Purpose of Life?
Salvia divinorum (5x extract)
Citation:   coolguy. "Purpose of Life?: An Experience with Salvia divinorum (5x extract) (exp58450)". Erowid.org. Aug 5, 2009. erowid.org/exp/58450

 
DOSE:
1 hit smoked Salvia divinorum (extract)
BODY WEIGHT: 155 lb
Salvia Experience 2
Last night I got really high and then took one hit of 5x salvia.

The horrific nature of true nihilism is unparalleled by anything else. First it takes a very strong mind to withstand the blinding despair caused by such a scenario. Nihilism in the sense that nothing exists except us, the egos. And the existence of us, the egos, is completely futile and purposeless, thus everything is a cruel joke. This computer that I’m typing on right now isn’t really a computer at all, it’s a figment of my imagination designed to distract me from the true nature of myself, which essentially is nothing. Because what is an ego, an idea, or anything, if everything part of that entity’s conscience is filled with the knowledge of nothing. The very fact that I’m able to type all this right now on this computer is what differentiates this existential moment in time from the salvia induced time period. I am “aware” of this nothingness and the nothingness in the world around me but am contented with it.

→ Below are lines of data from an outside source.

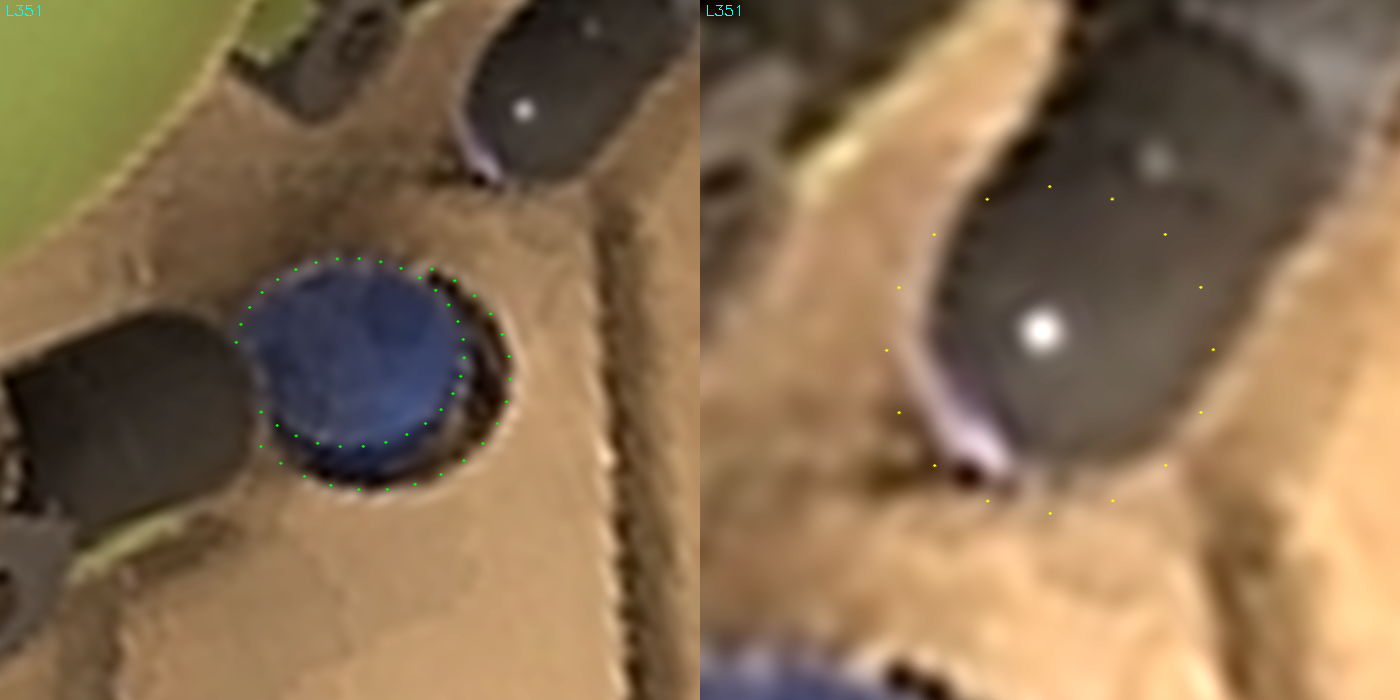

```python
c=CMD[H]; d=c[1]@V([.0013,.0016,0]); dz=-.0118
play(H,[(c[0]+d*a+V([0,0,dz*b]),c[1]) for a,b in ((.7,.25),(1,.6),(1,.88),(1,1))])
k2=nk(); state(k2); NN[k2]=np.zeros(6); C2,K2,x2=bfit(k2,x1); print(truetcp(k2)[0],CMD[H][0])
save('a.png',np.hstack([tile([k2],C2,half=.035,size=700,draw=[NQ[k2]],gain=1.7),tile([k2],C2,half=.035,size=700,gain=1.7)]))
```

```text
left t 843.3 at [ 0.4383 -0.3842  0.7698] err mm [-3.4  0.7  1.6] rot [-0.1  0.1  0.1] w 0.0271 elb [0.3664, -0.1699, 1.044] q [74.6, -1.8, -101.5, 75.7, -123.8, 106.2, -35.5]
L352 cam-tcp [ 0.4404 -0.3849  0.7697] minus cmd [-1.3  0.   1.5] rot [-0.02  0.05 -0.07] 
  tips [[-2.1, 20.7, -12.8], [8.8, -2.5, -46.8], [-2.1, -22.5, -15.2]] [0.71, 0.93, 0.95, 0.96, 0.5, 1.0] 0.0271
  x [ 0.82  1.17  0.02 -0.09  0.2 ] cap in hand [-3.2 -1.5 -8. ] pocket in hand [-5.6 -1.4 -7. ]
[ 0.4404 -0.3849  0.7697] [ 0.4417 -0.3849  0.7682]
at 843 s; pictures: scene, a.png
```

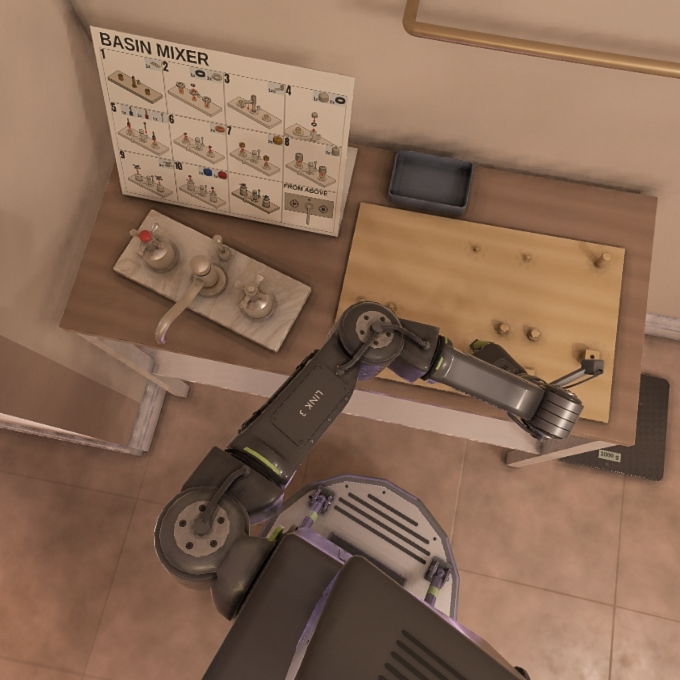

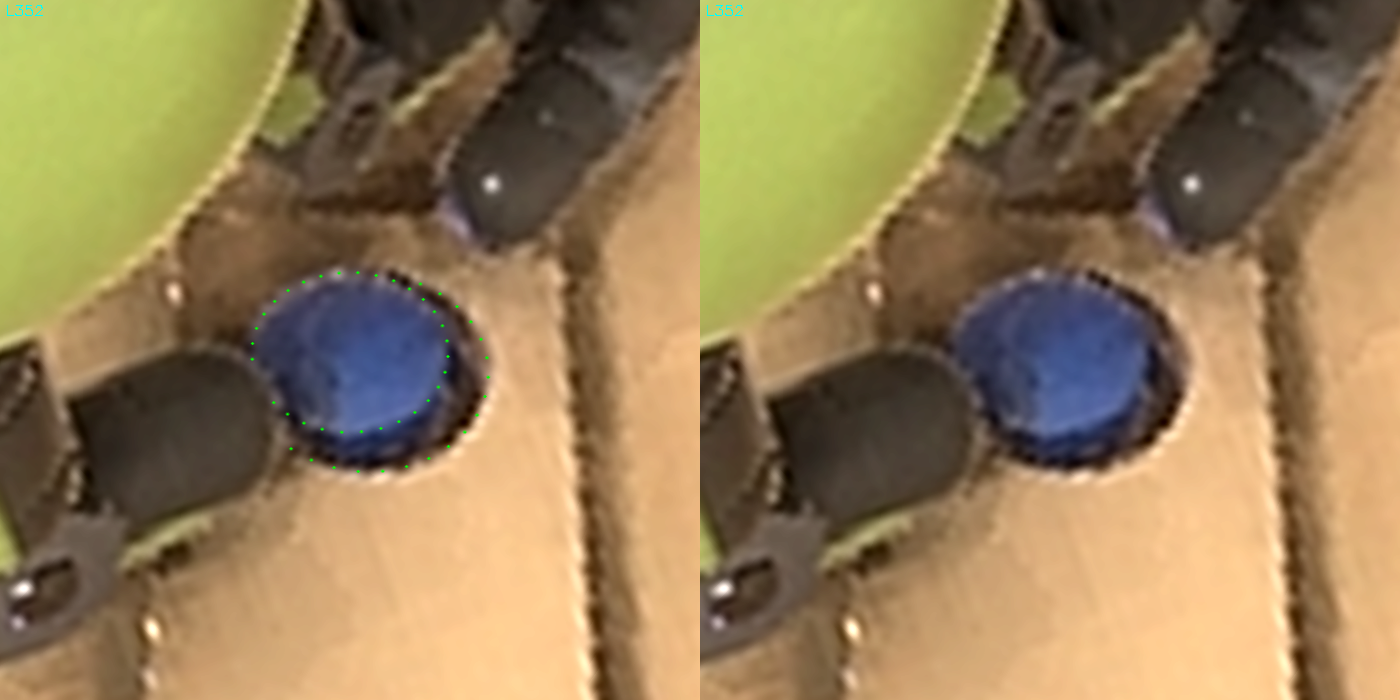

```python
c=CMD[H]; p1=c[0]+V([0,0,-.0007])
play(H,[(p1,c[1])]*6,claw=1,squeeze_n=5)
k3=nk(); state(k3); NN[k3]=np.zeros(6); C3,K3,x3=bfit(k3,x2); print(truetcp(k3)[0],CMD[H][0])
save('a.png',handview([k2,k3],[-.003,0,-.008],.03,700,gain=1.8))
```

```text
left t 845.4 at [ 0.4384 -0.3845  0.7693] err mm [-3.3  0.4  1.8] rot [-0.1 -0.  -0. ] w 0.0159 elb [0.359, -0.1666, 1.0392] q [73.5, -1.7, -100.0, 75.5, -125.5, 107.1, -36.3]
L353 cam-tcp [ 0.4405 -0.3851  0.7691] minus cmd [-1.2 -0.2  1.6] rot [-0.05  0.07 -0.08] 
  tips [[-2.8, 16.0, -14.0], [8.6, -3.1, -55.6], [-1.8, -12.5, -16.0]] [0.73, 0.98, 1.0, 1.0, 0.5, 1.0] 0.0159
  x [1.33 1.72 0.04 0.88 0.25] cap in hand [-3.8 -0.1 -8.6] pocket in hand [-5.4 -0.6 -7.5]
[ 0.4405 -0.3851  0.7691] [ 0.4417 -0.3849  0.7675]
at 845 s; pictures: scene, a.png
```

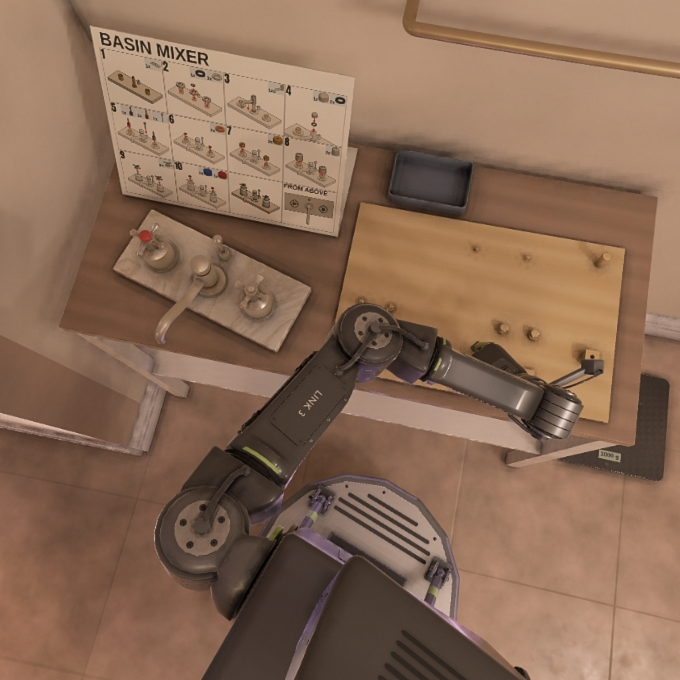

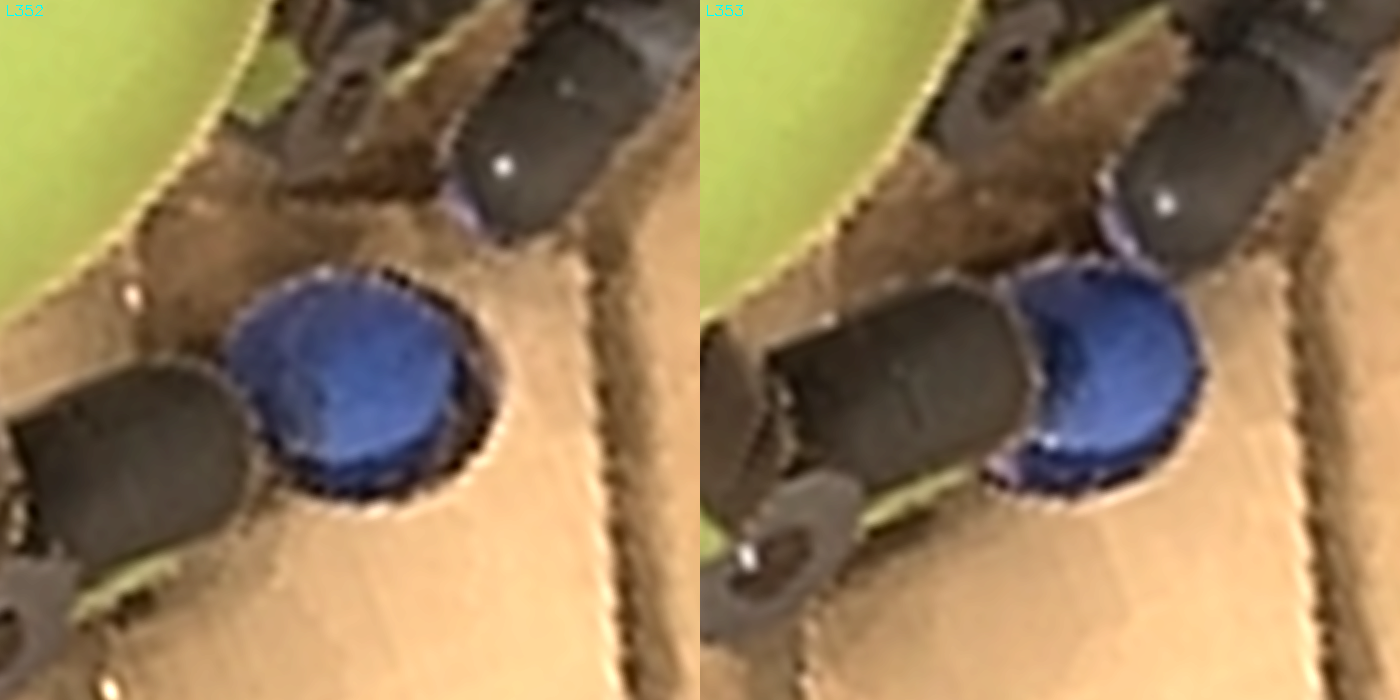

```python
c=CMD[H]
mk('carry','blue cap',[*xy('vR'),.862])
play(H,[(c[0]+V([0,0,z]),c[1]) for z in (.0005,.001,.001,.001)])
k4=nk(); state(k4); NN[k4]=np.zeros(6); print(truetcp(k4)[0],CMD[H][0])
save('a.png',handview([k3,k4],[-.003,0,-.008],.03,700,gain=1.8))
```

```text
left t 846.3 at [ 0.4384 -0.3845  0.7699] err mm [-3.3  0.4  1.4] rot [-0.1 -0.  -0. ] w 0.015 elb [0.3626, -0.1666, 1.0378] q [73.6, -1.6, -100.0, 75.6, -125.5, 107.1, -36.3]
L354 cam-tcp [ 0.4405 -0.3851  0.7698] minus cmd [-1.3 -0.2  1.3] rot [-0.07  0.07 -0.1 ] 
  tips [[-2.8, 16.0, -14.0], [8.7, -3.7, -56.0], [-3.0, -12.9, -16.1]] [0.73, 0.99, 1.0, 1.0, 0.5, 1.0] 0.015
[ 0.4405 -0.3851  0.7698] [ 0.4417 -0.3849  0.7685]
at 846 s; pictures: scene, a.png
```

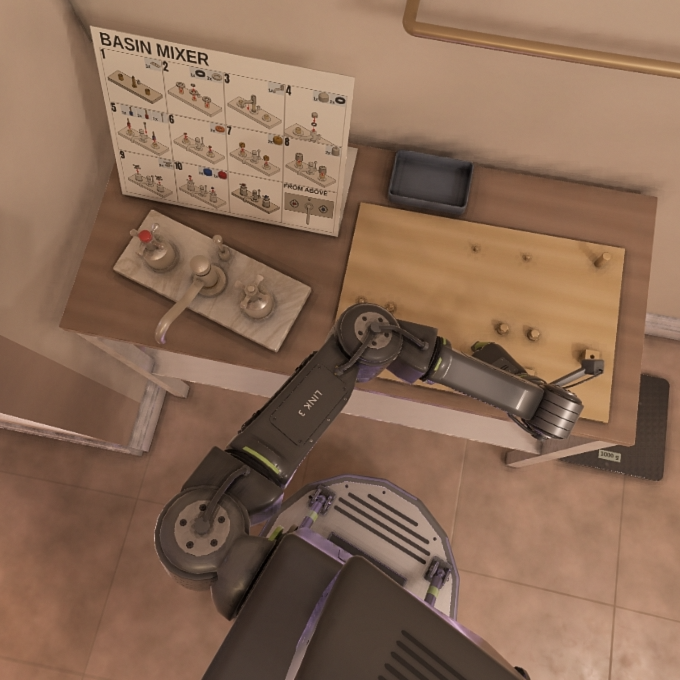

Last night was quite the opposite where my ego was screaming against the pointlessness of the world, but it was because my ego was one that composed something out of nothing for those other non aware egos. Imagine a row of dominoes a million dominoes long, but they aren’t dominoes, they’re egos. And each ego, it has a voice, and with that voice it is declaring the existence of what it is. So we have a million egos in a line each declaring that it is a book, a book on a shelf, a book on a shelf in a room, a book on a shelf in a room in a house, etc... Yet I am one of those egos, and when I said no, that’s not what I was, I started to fight the alternate reality that salvia had created for me. Salvia wanted to root me down to one location (though this is the second real trip induced by salvia, my first was very similar even including the domino-like egos and the central motif of purpose of life as well as a sense of lockdown, “couchlock”) and feed me psychedelic bullshit about the world, and I fought it. Paradoxically I ate it right up, and so ends this trip report.

Add on after 3rd experience, I mistook my struggle for identity and purpose as those of the others, but they were placid and compliant, thus we were not egos, rather slaves, but to ourselves, for I see no master at the controls and no head dominance to which we serve. Thus I was the ego and the one who had to struggle.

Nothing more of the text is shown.